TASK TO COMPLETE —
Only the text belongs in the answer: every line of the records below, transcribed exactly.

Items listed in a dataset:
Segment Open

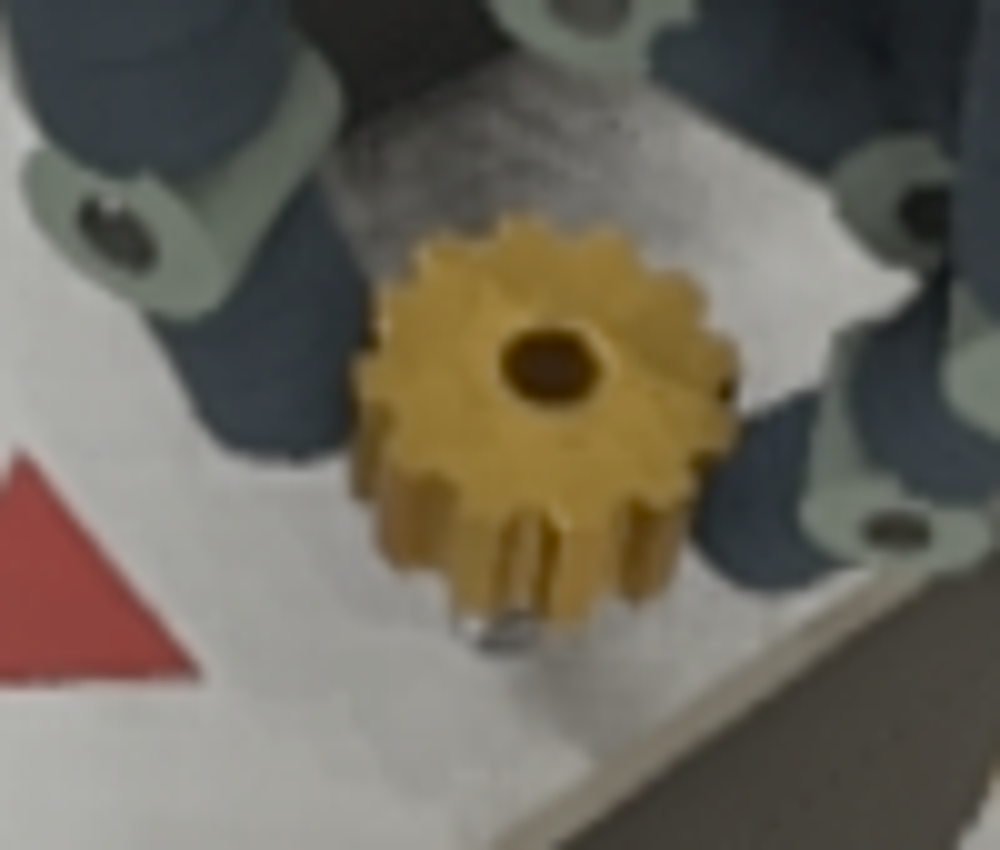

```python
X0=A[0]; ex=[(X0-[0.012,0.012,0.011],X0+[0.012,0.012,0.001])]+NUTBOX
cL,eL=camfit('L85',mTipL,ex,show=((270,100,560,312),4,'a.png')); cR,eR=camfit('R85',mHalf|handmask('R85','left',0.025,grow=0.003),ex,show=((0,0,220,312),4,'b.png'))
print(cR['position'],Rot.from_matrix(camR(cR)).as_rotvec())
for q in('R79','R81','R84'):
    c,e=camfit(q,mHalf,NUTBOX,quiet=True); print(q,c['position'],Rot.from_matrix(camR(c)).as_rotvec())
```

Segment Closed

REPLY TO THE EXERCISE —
```python
X0=A[0]; ex=[(X0-[0.012,0.012,0.011],X0+[0.012,0.012,0.001])]+NUTBOX
cL,eL=camfit('L85',mTipL,ex,show=((270,100,560,312),4,'a.png')); cR,eR=camfit('R85',mHalf|handmask('R85','left',0.025,grow=0.003),ex,show=((0,0,220,312),4,'b.png'))
print(cR['position'],Rot.from_matrix(camR(cR)).as_rotvec())
for q in('R79','R81','R84'):
    c,e=camfit(q,mHalf,NUTBOX,quiet=True); print(q,c['position'],Rot.from_matrix(camR(c)).as_rotvec())
```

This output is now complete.